Correlation Between Multi Bintang and Multi Makmur
Can any of the company-specific risk be diversified away by investing in both Multi Bintang and Multi Makmur at the same time? Although using a correlation coefficient on its own may not help to predict future stock returns, this module helps to understand the diversifiable risk of combining Multi Bintang and Multi Makmur into the same portfolio, which is an essential part of the fundamental portfolio management process.
By analyzing existing cross correlation between Multi Bintang Indonesia and Multi Makmur Lemindo, you can compare the effects of market volatilities on Multi Bintang and Multi Makmur and check how they will diversify away market risk if combined in the same portfolio for a given time horizon. You can also utilize pair trading strategies of matching a long position in Multi Bintang with a short position of Multi Makmur. Check out your portfolio center. Please also check ongoing floating volatility patterns of Multi Bintang and Multi Makmur.

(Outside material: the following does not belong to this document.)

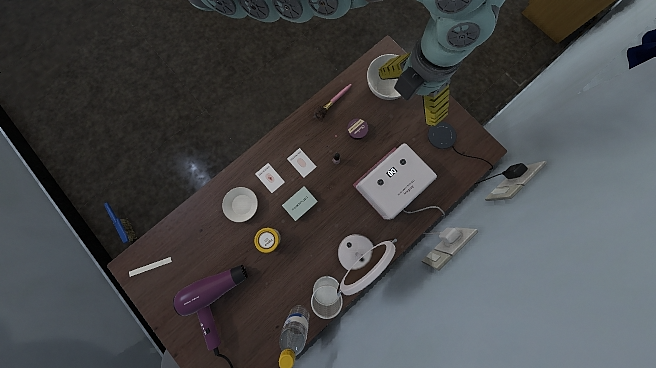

Diversification Opportunities for Multi Bintang and Multi Makmur
0.16 | Correlation Coefficient |
Average diversification
The 3 months correlation between Multi and Multi is 0.16. Overlapping area represents the amount of risk that can be diversified away by holding Multi Bintang Indonesia and Multi Makmur Lemindo in the same portfolio, assuming nothing else is changed. The correlation between historical prices or returns on Multi Makmur Lemindo and Multi Bintang is a relative statistical measure of the degree to which these equity instruments tend to move together. The correlation coefficient measures the extent to which returns on Multi Bintang Indonesia are associated (or correlated) with Multi Makmur. Values of the correlation coefficient range from -1 to +1, where. The correlation of zero (0) is possible when the price movement of Multi Makmur Lemindo has no effect on the direction of Multi Bintang i.e., Multi Bintang and Multi Makmur go up and down completely randomly.

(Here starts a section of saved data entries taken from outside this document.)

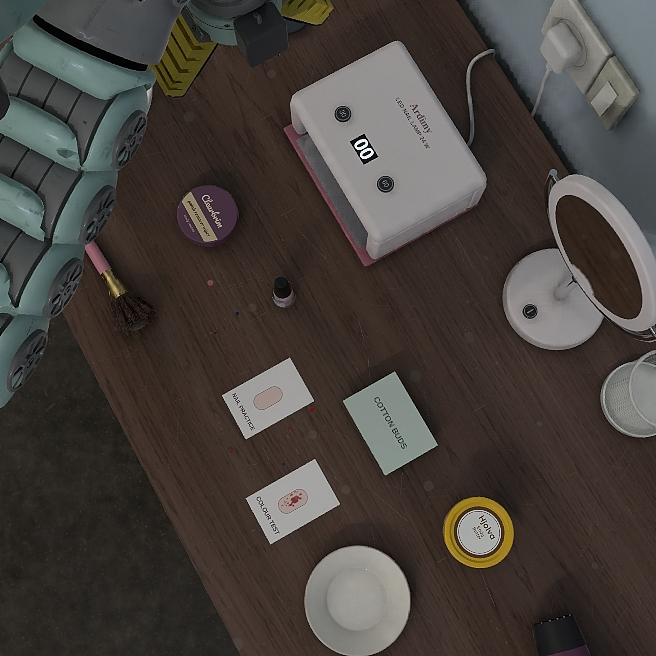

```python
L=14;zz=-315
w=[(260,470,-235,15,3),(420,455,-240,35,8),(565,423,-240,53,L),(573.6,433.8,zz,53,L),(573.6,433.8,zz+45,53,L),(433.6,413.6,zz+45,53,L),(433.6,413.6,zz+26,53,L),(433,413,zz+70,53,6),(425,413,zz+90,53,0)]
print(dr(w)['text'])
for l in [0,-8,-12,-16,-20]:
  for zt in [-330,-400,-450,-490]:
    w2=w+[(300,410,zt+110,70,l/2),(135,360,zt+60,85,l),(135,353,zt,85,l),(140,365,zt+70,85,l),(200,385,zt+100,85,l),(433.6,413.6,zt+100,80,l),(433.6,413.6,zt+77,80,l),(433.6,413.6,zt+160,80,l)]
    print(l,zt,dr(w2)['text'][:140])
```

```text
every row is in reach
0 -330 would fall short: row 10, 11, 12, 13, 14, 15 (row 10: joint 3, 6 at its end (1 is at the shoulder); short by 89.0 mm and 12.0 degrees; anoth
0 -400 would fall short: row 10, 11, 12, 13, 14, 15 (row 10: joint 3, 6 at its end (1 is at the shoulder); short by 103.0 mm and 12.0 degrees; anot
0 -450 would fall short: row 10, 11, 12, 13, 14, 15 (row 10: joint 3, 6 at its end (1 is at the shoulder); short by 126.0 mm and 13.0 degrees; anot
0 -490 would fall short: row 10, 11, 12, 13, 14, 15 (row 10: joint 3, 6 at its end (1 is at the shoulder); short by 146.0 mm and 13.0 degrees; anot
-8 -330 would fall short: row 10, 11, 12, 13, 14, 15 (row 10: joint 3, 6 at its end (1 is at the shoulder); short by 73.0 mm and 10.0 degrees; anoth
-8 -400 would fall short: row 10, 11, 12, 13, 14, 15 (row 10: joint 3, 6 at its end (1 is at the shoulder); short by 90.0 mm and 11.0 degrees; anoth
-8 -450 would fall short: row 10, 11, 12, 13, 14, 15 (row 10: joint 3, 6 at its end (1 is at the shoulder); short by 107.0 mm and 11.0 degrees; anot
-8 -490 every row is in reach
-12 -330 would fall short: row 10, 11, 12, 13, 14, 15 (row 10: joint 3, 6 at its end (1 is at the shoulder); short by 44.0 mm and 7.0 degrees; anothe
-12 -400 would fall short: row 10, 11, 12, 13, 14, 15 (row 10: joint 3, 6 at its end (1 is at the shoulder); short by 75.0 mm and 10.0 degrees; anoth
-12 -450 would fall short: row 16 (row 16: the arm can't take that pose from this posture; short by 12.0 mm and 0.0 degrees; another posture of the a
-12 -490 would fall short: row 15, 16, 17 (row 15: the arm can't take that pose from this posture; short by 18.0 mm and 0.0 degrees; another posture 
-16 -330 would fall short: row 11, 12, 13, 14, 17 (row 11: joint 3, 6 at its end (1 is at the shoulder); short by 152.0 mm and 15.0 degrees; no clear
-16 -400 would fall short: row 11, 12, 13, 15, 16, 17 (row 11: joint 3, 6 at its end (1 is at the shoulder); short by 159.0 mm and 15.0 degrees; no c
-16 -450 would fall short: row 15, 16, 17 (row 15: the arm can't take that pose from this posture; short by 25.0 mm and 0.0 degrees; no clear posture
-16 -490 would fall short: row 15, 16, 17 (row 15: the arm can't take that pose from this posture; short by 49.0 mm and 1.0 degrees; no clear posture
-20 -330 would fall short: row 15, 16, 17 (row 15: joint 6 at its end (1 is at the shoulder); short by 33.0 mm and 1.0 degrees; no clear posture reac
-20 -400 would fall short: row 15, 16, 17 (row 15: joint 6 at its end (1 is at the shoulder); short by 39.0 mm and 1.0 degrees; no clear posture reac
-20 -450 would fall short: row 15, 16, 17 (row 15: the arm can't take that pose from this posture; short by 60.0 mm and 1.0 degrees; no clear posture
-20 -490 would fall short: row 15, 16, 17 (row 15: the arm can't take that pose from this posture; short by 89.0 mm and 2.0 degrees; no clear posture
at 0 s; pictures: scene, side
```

Pair Corralation between Multi Bintang and Multi Makmur
Assuming the 90 days trading horizon Multi Bintang Indonesia is expected to under-perform the Multi Makmur. But the stock apears to be less risky and, when comparing its historical volatility, Multi Bintang Indonesia is 5.91 times less risky than Multi Makmur. The stock trades about -0.01 of its potential returns per unit of risk. The Multi Makmur Lemindo is currently generating about 0.19 of returns per unit of risk over similar time horizon. If you would invest 1,100 in Multi Makmur Lemindo on December 30, 2024 and sell it today you would earn a total of 900.00 from holding Multi Makmur Lemindo or generate 81.82% return on investment over 90 days.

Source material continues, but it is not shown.